Playwright: Jon Robin Baitz. At: Bluebird Arts at The Athenaeum, 2936 N. Southport Ave. Tickets: 773-935-6875; AthenaeumTheatre.org; $25. Runs through: Sept. 17
This excellent production reminds me of the power and deeply woven texture of this frequently produced 80-minute tragedy.
Kenneth Hoyle ( Dave Belden ) is broken, but we don't know that at first. Addressing us directly from a well-appointed foreign hotel suite, he's a fiftyish executive exuding physical energy and confidence. He likes action and sees plenty in his business marketing baby formula to Third World mothers.
After 27 years, Ken's high on the corporate ladder and now fires underperforming executives ( he never discusses hiring anyone ) and defends the company's indefensible sales strategies at global meetings. He loathes the CEO and chairman above him but relishes his power and license to mock. He easily reveals his birth name is Marcus Hershkovitz, choosing to ignore his Jewish identity rather than deny it.
The shoe drops in the second of three scenes, each a monologue. Set in a different foreign hotel, Ken's wife, Barbara ( Jaimelyn Gray ), tells us Ken's been made president of international operations, and that she's given a speech to other international wives, who live in luxury they couldn't afford at home.
Speaking too frankly, Barbara unloads after years of silent suffering. Some advice is amusing, warming wives never to have affairs with subordinates of their husbands, even though she did. But she also says her husband never "would do something undignified just to get ahead," knowing full-well the corporation's systemic dishonesty. The big reveal, however, is that their adolescent son had been murdered on a Brazilian beach for his expensive watch, and Ken continued with the company. Indeed, the loss may have seeded his rapid climb. Still, Barbara says, "my husband turned to stone" after the death and was not the same man she had married. "Your husband's mission is not your mission," she warns. "Keep the clarity of your own life or you'll come home with dust." Barbara is trying to save her soul.
The last scene is on Day of the Dead in the Mexican hotel where Ken and Barb ( yes, like the dolls ) honeymooned. Ken, now fired and abandoned by Barbara, sets up a Day of the Dead alter to a lost child. As the lights fade, he kneels before it and sings a Yiddish lullaby to his son as Ken, too, tries to save his soul.

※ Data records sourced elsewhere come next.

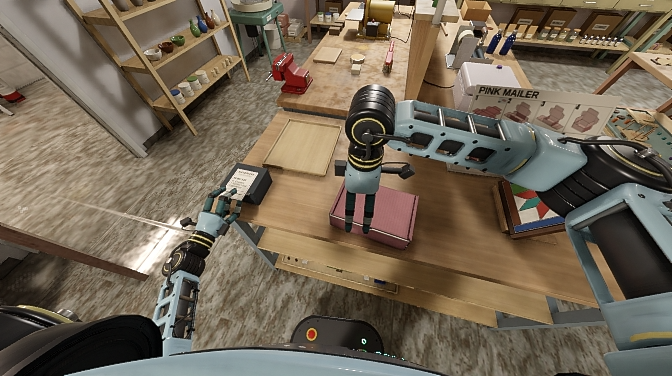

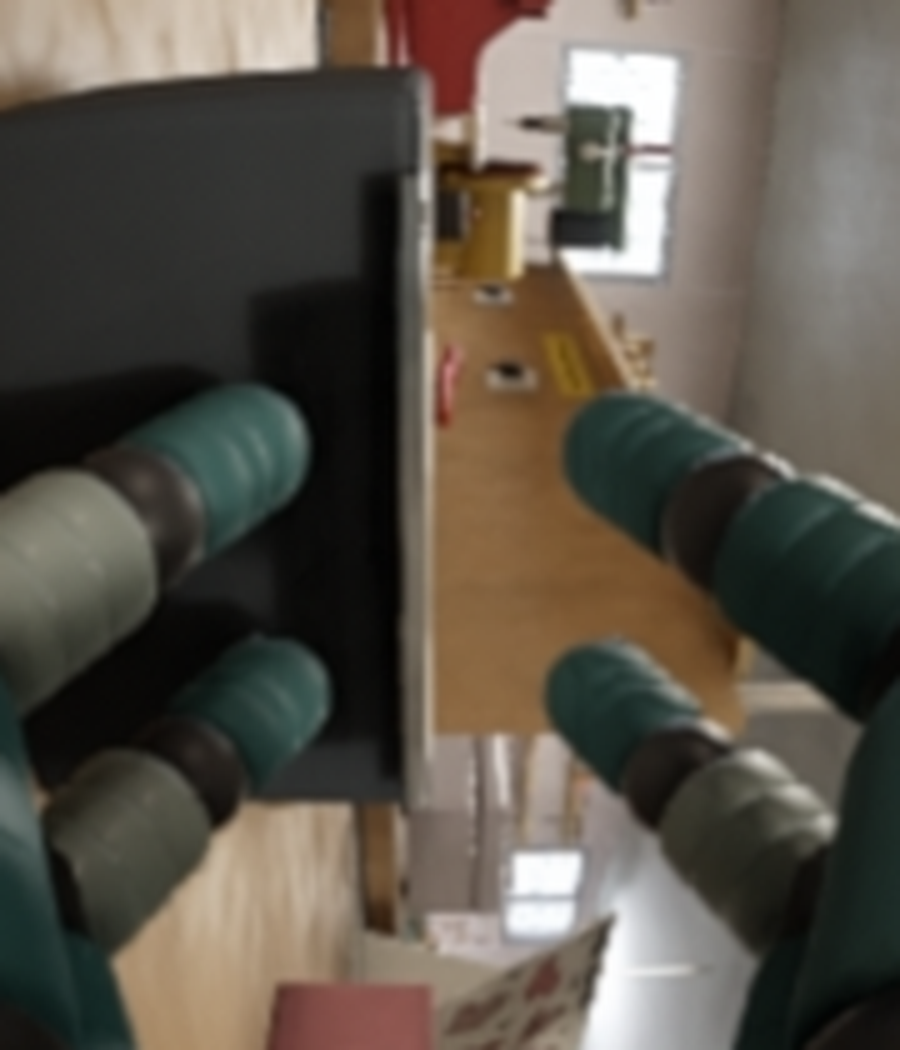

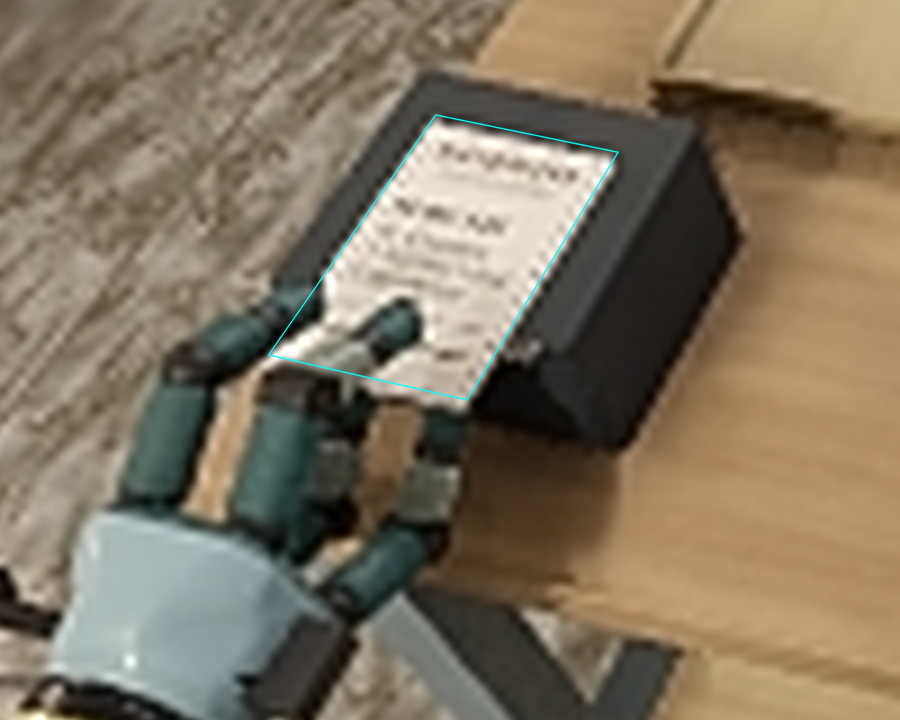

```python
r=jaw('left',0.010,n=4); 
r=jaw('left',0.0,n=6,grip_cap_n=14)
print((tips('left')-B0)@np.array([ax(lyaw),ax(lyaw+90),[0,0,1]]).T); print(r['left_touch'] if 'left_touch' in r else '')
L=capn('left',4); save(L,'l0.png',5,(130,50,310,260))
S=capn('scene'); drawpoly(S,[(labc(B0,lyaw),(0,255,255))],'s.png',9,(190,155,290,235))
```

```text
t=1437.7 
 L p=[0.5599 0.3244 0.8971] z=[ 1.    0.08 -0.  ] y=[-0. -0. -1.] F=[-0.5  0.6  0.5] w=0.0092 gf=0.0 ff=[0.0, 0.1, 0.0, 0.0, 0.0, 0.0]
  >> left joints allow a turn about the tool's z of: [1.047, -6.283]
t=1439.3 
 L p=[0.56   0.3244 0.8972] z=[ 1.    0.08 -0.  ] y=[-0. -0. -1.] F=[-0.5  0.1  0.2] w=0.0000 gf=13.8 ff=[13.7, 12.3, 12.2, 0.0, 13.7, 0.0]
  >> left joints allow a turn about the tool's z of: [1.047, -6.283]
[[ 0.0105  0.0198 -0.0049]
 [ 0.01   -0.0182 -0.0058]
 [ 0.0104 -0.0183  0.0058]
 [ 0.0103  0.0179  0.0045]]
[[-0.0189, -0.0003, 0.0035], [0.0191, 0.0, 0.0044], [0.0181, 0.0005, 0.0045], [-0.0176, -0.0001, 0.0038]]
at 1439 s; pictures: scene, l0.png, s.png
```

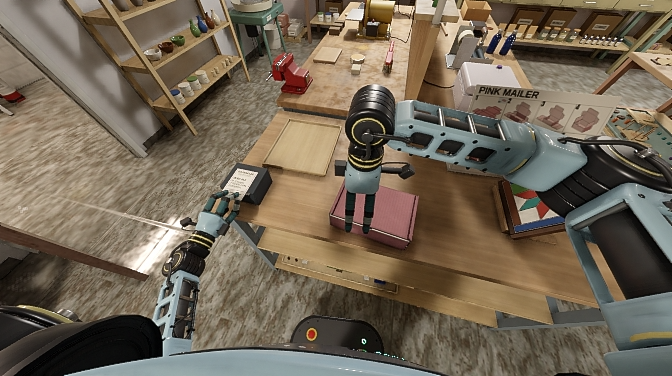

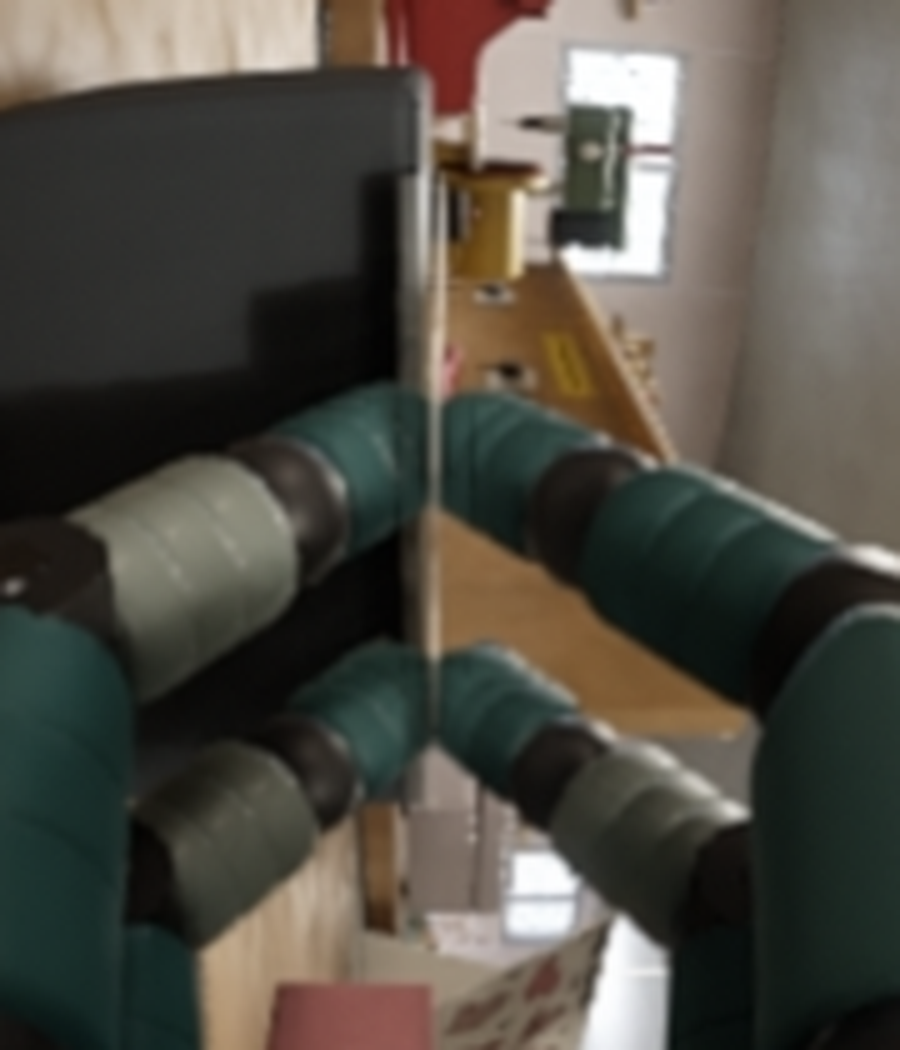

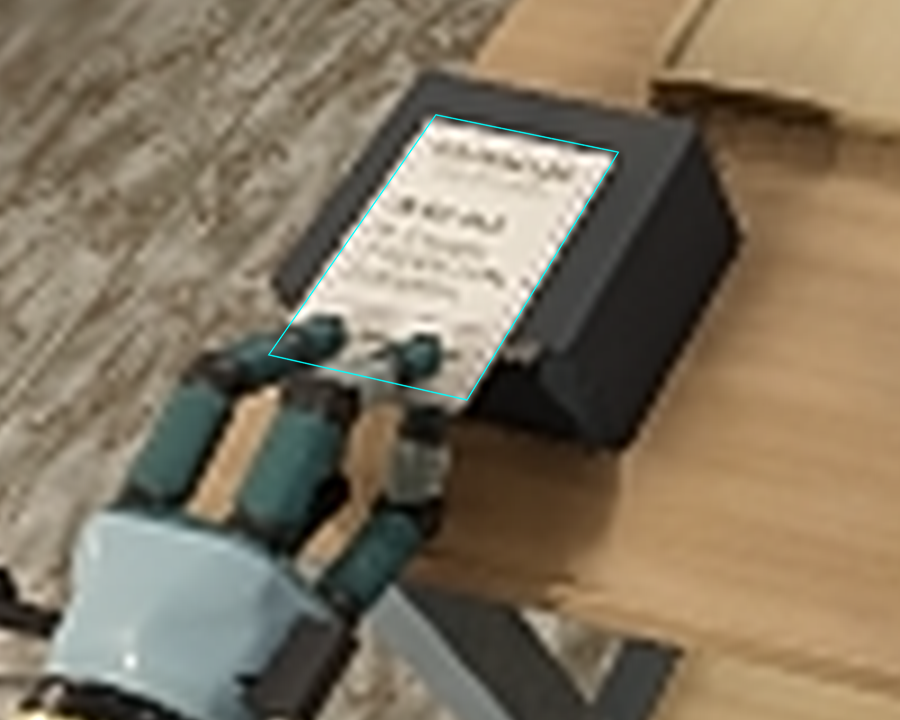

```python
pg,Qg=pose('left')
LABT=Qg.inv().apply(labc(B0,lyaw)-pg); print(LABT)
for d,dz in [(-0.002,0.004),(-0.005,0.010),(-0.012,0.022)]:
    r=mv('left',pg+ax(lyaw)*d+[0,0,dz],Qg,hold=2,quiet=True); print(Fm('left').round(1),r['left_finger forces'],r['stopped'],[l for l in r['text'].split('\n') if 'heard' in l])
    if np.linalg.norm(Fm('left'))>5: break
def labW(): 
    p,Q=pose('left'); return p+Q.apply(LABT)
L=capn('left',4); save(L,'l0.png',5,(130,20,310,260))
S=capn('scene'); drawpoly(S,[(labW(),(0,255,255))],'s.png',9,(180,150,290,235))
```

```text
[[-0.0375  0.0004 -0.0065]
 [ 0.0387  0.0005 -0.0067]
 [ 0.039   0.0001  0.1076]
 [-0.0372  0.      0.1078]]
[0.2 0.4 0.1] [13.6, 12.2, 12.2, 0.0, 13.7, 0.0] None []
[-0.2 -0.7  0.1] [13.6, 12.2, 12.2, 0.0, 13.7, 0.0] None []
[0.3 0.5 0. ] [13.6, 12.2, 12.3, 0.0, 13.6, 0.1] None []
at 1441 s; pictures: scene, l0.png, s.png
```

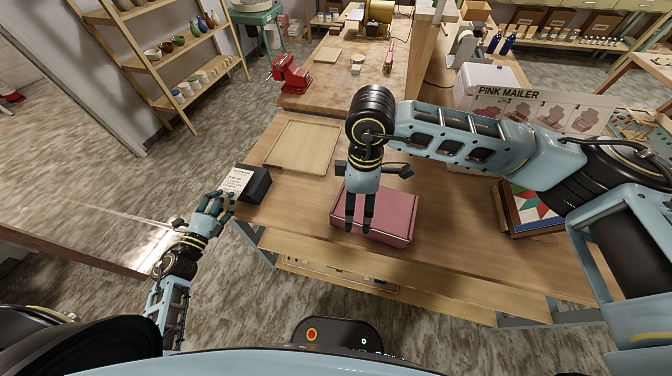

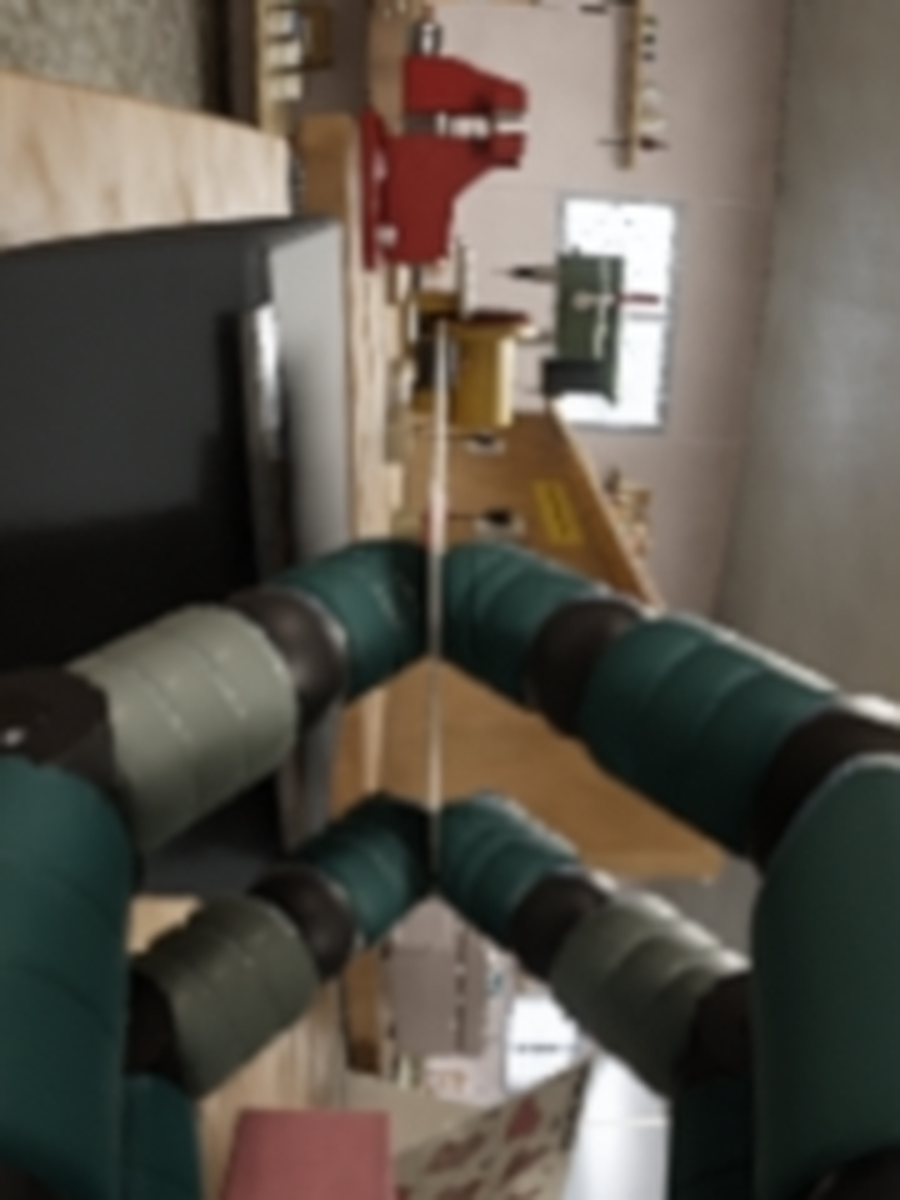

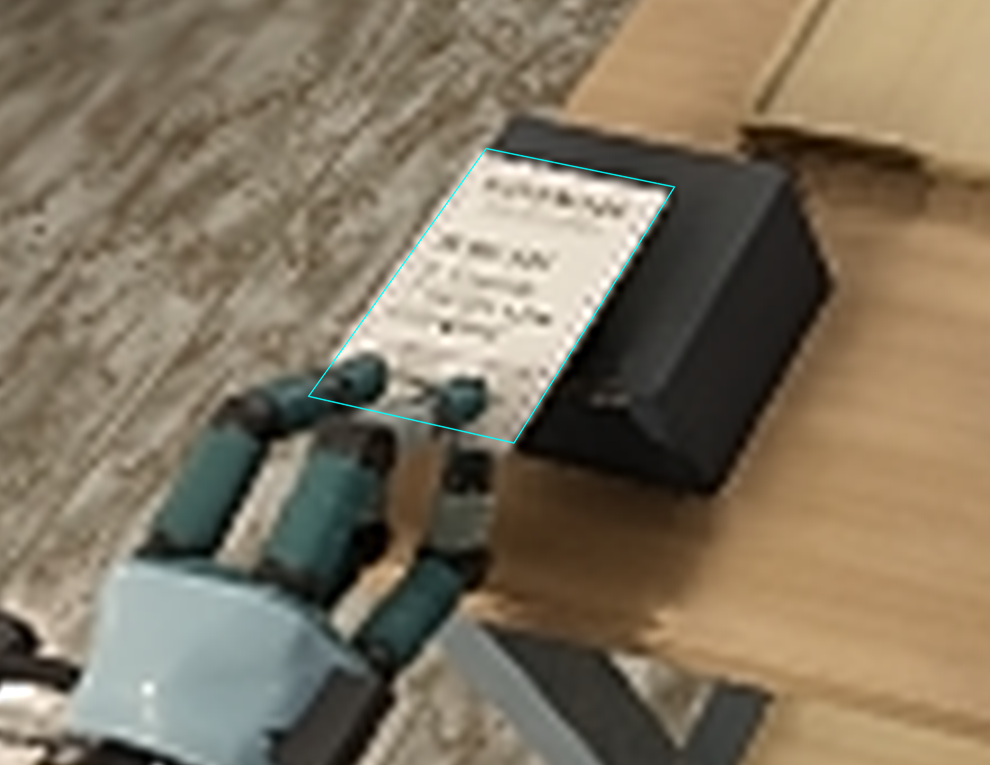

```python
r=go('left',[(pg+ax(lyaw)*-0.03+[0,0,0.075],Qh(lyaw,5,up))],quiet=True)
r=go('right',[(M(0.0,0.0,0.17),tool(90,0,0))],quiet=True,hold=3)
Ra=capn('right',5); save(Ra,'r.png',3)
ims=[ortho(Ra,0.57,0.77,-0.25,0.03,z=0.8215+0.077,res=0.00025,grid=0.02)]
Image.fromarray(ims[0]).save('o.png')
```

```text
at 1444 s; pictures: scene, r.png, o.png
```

Under director Luda Lopatina Solomon, Three Hotels is devastatingly effective. Belden's Ken is more aggressive than I've seen, less slick and more visceral. Gray's quiet counterpoint is powerful because one doesn't know at first where she's headed or why. That's the beauty of Baitz's writing, too. Rick Frederick's set features Lucite furniture and opaque hotel walls, warmly lit by Carl Ulaszek, as if everything was transparent when, in fact, almost nothing is.